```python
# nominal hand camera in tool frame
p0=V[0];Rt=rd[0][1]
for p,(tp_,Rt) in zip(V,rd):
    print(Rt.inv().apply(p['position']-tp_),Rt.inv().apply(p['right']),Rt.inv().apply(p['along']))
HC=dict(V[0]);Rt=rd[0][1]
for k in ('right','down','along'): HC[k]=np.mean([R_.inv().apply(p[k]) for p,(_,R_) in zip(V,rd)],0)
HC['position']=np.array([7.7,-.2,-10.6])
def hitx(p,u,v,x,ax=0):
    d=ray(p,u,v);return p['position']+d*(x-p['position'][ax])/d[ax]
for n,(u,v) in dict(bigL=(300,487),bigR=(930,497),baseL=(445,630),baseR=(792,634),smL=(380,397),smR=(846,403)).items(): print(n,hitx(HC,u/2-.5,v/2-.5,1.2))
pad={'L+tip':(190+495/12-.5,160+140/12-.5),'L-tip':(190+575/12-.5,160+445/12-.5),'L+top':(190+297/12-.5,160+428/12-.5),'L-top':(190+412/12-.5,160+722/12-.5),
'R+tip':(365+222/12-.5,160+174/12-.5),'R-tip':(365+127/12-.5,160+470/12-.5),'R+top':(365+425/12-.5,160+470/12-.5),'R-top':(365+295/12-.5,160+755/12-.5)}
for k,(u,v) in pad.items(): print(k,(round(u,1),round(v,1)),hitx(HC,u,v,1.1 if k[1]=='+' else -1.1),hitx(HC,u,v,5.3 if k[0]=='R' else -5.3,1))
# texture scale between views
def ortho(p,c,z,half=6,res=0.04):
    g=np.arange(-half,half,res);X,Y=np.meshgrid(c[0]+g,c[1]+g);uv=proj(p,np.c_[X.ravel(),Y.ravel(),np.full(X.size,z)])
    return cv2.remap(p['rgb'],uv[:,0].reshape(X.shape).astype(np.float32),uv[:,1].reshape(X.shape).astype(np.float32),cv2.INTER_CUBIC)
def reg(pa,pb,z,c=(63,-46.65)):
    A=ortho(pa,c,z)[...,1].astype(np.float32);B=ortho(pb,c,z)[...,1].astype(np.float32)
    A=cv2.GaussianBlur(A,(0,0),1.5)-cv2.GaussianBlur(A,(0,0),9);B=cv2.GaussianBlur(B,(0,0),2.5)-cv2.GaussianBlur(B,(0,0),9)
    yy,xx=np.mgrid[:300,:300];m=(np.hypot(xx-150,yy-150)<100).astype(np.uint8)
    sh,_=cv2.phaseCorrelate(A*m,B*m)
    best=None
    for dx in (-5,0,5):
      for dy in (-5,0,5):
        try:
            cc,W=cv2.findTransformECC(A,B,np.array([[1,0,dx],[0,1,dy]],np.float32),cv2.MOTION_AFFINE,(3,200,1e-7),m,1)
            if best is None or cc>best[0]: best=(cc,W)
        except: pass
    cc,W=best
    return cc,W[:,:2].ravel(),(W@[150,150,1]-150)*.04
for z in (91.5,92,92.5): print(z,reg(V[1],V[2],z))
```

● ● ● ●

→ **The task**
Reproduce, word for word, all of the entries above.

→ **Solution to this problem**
```python
# nominal hand camera in tool frame
p0=V[0];Rt=rd[0][1]
for p,(tp_,Rt) in zip(V,rd):
    print(Rt.inv().apply(p['position']-tp_),Rt.inv().apply(p['right']),Rt.inv().apply(p['along']))
HC=dict(V[0]);Rt=rd[0][1]
for k in ('right','down','along'): HC[k]=np.mean([R_.inv().apply(p[k]) for p,(_,R_) in zip(V,rd)],0)
HC['position']=np.array([7.7,-.2,-10.6])
def hitx(p,u,v,x,ax=0):
    d=ray(p,u,v);return p['position']+d*(x-p['position'][ax])/d[ax]
for n,(u,v) in dict(bigL=(300,487),bigR=(930,497),baseL=(445,630),baseR=(792,634),smL=(380,397),smR=(846,403)).items(): print(n,hitx(HC,u/2-.5,v/2-.5,1.2))
pad={'L+tip':(190+495/12-.5,160+140/12-.5),'L-tip':(190+575/12-.5,160+445/12-.5),'L+top':(190+297/12-.5,160+428/12-.5),'L-top':(190+412/12-.5,160+722/12-.5),
'R+tip':(365+222/12-.5,160+174/12-.5),'R-tip':(365+127/12-.5,160+470/12-.5),'R+top':(365+425/12-.5,160+470/12-.5),'R-top':(365+295/12-.5,160+755/12-.5)}
for k,(u,v) in pad.items(): print(k,(round(u,1),round(v,1)),hitx(HC,u,v,1.1 if k[1]=='+' else -1.1),hitx(HC,u,v,5.3 if k[0]=='R' else -5.3,1))
# texture scale between views
def ortho(p,c,z,half=6,res=0.04):
    g=np.arange(-half,half,res);X,Y=np.meshgrid(c[0]+g,c[1]+g);uv=proj(p,np.c_[X.ravel(),Y.ravel(),np.full(X.size,z)])
    return cv2.remap(p['rgb'],uv[:,0].reshape(X.shape).astype(np.float32),uv[:,1].reshape(X.shape).astype(np.float32),cv2.INTER_CUBIC)
def reg(pa,pb,z,c=(63,-46.65)):
    A=ortho(pa,c,z)[...,1].astype(np.float32);B=ortho(pb,c,z)[...,1].astype(np.float32)
    A=cv2.GaussianBlur(A,(0,0),1.5)-cv2.GaussianBlur(A,(0,0),9);B=cv2.GaussianBlur(B,(0,0),2.5)-cv2.GaussianBlur(B,(0,0),9)
    yy,xx=np.mgrid[:300,:300];m=(np.hypot(xx-150,yy-150)<100).astype(np.uint8)
    sh,_=cv2.phaseCorrelate(A*m,B*m)
    best=None
    for dx in (-5,0,5):
      for dy in (-5,0,5):
        try:
            cc,W=cv2.findTransformECC(A,B,np.array([[1,0,dx],[0,1,dy]],np.float32),cv2.MOTION_AFFINE,(3,200,1e-7),m,1)
            if best is None or cc>best[0]: best=(cc,W)
        except: pass
    cc,W=best
    return cc,W[:,:2].ravel(),(W@[150,150,1]-150)*.04
for z in (91.5,92,92.5): print(z,reg(V[1],V[2],z))
```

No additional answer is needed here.